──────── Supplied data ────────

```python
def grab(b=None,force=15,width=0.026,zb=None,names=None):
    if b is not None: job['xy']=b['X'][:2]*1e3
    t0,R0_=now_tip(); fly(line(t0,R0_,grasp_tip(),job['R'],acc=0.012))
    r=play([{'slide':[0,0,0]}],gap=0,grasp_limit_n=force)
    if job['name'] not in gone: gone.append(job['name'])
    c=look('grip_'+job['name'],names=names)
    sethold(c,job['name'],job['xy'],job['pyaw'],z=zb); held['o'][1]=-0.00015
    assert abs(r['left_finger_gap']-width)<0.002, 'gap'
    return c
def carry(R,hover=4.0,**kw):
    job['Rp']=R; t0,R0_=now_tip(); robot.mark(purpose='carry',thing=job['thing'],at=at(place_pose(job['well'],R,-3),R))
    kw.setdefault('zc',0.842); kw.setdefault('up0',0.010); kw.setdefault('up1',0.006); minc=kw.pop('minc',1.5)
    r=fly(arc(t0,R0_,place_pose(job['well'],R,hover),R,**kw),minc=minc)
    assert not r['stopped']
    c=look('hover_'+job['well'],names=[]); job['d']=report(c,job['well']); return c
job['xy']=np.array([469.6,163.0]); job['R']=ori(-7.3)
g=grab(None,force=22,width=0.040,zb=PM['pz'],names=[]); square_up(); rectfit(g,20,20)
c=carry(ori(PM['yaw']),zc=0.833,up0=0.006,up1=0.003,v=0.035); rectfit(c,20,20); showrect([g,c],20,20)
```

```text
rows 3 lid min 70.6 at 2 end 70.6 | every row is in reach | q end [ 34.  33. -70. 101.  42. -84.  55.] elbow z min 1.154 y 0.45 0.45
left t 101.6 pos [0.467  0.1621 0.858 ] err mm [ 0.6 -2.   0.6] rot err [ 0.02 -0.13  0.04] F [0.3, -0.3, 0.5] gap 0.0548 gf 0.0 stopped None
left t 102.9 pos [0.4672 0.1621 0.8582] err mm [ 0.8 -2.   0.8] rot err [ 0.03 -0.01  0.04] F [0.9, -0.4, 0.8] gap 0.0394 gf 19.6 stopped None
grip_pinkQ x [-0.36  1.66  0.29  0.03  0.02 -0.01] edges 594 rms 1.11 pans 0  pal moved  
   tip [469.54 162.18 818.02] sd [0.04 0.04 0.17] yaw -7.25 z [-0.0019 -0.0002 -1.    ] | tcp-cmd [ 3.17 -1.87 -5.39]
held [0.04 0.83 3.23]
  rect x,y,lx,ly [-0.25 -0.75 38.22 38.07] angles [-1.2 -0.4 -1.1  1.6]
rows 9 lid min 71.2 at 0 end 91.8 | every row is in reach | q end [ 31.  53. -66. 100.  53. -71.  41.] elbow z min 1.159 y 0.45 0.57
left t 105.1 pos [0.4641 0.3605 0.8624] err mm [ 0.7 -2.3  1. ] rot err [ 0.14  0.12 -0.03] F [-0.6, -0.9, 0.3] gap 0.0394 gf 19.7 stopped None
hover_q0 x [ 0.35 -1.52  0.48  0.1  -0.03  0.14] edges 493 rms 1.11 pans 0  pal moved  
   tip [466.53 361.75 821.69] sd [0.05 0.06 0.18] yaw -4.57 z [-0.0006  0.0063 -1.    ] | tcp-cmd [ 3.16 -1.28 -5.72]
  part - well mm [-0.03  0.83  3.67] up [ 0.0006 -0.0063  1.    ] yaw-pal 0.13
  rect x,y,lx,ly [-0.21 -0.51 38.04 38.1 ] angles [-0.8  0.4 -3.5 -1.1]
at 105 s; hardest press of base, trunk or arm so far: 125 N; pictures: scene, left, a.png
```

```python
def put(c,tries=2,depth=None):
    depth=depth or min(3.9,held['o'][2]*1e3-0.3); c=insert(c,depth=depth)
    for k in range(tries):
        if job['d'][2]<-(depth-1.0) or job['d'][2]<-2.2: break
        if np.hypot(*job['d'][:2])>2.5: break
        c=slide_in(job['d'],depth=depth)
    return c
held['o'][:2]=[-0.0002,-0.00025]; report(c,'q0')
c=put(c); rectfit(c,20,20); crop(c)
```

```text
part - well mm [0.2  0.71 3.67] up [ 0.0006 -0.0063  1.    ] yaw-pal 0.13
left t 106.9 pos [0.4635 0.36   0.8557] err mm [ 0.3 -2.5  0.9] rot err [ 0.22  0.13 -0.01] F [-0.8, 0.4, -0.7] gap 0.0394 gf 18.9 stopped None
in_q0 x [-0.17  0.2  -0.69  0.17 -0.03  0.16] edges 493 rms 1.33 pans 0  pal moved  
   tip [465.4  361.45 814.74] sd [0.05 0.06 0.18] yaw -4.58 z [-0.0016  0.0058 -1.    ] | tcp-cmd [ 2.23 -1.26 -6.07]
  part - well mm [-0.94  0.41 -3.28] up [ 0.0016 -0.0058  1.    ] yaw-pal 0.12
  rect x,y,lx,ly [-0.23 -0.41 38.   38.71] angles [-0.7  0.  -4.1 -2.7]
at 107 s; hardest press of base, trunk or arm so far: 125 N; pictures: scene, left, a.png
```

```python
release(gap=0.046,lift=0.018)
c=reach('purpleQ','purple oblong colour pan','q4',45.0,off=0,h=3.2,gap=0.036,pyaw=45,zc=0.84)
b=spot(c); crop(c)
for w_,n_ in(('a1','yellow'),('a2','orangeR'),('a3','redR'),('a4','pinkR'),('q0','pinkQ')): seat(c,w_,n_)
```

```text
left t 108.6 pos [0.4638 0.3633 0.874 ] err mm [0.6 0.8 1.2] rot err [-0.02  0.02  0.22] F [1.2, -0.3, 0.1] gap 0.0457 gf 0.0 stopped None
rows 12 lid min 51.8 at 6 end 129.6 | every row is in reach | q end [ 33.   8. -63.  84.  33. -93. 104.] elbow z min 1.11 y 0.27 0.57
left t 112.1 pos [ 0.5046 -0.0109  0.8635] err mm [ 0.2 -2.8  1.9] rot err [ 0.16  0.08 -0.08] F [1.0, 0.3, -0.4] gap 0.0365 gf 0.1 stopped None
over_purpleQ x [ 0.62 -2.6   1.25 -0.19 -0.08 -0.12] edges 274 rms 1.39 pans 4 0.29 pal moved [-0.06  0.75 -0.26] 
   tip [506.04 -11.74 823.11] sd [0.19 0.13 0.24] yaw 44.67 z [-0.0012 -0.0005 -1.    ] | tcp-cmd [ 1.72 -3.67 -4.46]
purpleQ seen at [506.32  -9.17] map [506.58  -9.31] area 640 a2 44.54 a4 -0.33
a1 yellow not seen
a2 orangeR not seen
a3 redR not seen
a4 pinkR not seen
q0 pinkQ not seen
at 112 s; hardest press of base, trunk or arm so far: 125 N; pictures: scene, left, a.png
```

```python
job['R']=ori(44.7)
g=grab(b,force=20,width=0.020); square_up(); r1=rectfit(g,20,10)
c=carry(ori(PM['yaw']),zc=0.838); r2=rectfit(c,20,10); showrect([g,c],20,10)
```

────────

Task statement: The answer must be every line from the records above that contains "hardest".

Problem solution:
at 105 s; hardest press of base, trunk or arm so far: 125 N; pictures: scene, left, a.png
at 107 s; hardest press of base, trunk or arm so far: 125 N; pictures: scene, left, a.png
at 112 s; hardest press of base, trunk or arm so far: 125 N; pictures: scene, left, a.png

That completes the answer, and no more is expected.